You
‘Robin and Hugh Dahl . . .’
    The Dahl family. James, Elisabeth, Robin, Hugh. Had there been cousins, cats, grandparents, friends? A family history, thrillingly mundane? Cecilia longed to discover his birth date and his middle name, the initial letter of which was ‘C’. She listed possibilities in a notebook containing observations, character studies, quotes both by and about James Dahl, and the scant biographical details attainable about a man who revealed so little. She could only glean information from her mother with the greatest of care, her friends plying her with questions impossible to ask but entertaining to discuss. The fact that this repository of knowledge was resident in her house was a source of painful pleasure, Dora’s friendship with Elisabeth Dahl adding further frustration. How much did Dora talk to the man himself? What was the nature of their staffroom conversation, if it occurred at all? She seemed loath to mention him. When she did, Cecilia feared her own stiff expression was transparent.

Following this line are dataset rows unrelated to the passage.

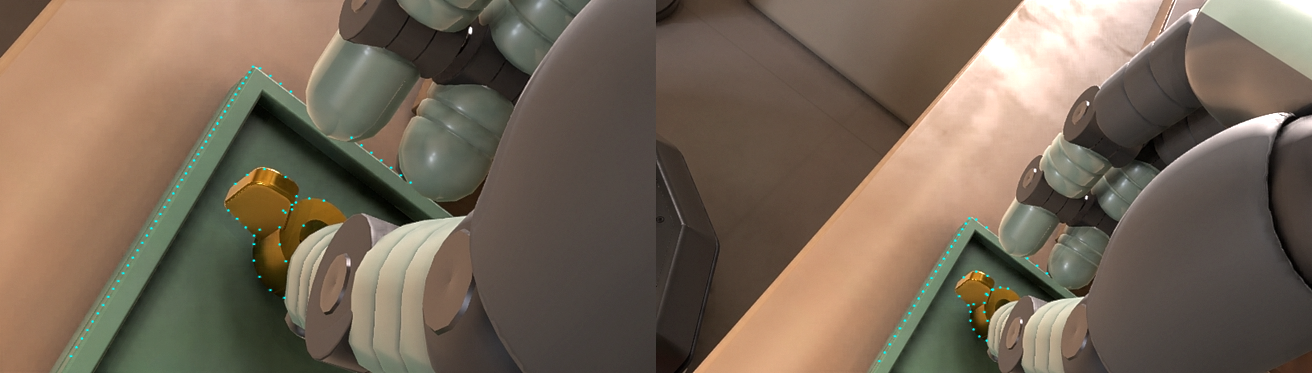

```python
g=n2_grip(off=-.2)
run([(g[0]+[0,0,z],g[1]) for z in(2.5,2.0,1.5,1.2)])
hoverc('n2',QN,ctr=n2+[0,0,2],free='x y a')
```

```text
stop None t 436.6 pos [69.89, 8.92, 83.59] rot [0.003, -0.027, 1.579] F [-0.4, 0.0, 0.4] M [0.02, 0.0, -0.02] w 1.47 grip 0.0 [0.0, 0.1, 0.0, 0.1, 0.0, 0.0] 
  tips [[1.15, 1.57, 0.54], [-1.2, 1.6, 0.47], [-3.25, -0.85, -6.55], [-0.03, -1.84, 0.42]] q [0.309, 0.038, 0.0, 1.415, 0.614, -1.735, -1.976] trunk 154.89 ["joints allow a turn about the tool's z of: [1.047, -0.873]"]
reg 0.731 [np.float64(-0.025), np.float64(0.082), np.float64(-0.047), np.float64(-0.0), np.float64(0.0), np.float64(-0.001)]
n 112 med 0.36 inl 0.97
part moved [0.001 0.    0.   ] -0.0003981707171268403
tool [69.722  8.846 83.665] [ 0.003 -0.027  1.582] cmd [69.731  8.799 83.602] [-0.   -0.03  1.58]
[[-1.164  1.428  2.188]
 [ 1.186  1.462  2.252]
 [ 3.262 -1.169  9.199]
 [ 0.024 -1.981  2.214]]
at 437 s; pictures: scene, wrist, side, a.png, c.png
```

    Mr Dahl was a complex and large-scale project. The more information Cecilia could absorb about him, the more she would symbolically possess him. Her book contained floorplans of his flat in Neill House based on sightings from the Mound and covert explorations of the utility rooms and showers on the floor beneath, which were movingly scented with baking and other people’s clean washing. In a moment of triumph, Zeno had ascertained his age through an overheard phone call at Neill House in which he had stated the year of his birth. But if no new facts were procurable, Cecilia and her cohorts burnished existing ones, their dialogue weighted with codenames and meaningful intonation. A glimpse of James Dahl was possibly more stimulating for the collectors’ victory it represented than for the experience of the sighting itself, the hasty dissemination of news either by note or hint through the group – descriptions of setting, gestures and clothing repeated and repeated – suffusing the next few hours with satisfaction, or with a poignant feeling of loss because he was at large yet unavailable.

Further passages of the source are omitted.